Degree of convergence of \(f(t)= \sum_{\nu =2}^{\infty} \frac{\sin \nu t}{\log \nu}\)

Remark 4.2

From Table 2 and Figs. 2(a) to 2(f), we observe that the result obtained in Theorem 3.5 is much better than earlier results.

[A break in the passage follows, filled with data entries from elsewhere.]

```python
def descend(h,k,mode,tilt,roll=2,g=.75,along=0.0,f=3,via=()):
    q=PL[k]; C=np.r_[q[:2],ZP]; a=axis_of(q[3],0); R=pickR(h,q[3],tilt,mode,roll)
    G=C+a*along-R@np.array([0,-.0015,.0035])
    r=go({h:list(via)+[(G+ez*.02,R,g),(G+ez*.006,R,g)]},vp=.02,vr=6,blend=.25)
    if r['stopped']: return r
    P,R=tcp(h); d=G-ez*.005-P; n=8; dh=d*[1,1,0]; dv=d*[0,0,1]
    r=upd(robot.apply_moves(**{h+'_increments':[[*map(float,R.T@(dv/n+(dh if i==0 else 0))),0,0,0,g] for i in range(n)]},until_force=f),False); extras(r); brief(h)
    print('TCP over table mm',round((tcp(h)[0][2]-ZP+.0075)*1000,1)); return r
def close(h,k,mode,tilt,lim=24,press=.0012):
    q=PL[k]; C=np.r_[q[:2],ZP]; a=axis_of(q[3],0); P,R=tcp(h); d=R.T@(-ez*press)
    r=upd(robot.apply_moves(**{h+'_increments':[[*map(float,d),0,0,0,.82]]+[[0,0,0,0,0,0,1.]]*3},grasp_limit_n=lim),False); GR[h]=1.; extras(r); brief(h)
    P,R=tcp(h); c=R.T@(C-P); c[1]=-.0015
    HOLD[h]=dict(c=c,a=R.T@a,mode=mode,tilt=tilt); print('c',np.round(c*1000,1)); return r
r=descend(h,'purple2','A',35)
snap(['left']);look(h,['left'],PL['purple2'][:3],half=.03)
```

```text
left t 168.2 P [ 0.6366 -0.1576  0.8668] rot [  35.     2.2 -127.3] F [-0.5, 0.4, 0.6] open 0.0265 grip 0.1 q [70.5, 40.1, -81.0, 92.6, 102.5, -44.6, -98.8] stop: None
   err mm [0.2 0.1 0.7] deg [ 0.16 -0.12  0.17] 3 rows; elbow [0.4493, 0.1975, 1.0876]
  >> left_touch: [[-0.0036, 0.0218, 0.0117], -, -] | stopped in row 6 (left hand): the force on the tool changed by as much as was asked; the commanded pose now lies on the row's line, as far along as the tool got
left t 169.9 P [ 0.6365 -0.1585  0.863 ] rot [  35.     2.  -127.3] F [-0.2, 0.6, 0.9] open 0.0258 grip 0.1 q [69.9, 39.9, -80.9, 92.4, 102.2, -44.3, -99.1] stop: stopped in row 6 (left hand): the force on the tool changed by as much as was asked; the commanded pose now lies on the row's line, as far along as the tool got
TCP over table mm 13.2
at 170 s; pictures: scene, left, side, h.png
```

Table 2 Degree of convergence of \(f(t)= \sum_{\nu =2}^{\infty} \frac{\sin \nu t}{\log \nu}\)

Remark 4.3

From Table 1 and Table 2, we also observe that the convergence of Fourier series is faster than the convergence of conjugate Fourier series.

5 Conclusion

From Table 1 and Figs. 1(a) to 1(f), we observe that the degree of convergence of Fourier series \(f(t)=t^{3}\) is much better than that of earlier results, and from Table 2 and Figs. 2(a) to 2(f), we observe that the degree of convergence of conjugate Fourier series \(\tilde{f}(t)= \sum_{\nu =2}^{\infty} \frac{\sin \nu t}{\log \nu}\) for \(\nu \geq 2\) is much better than that of earlier results. Also, from Table 1 and Table 2, we observe that the convergence of Fourier series is faster than the convergence of conjugate Fourier series.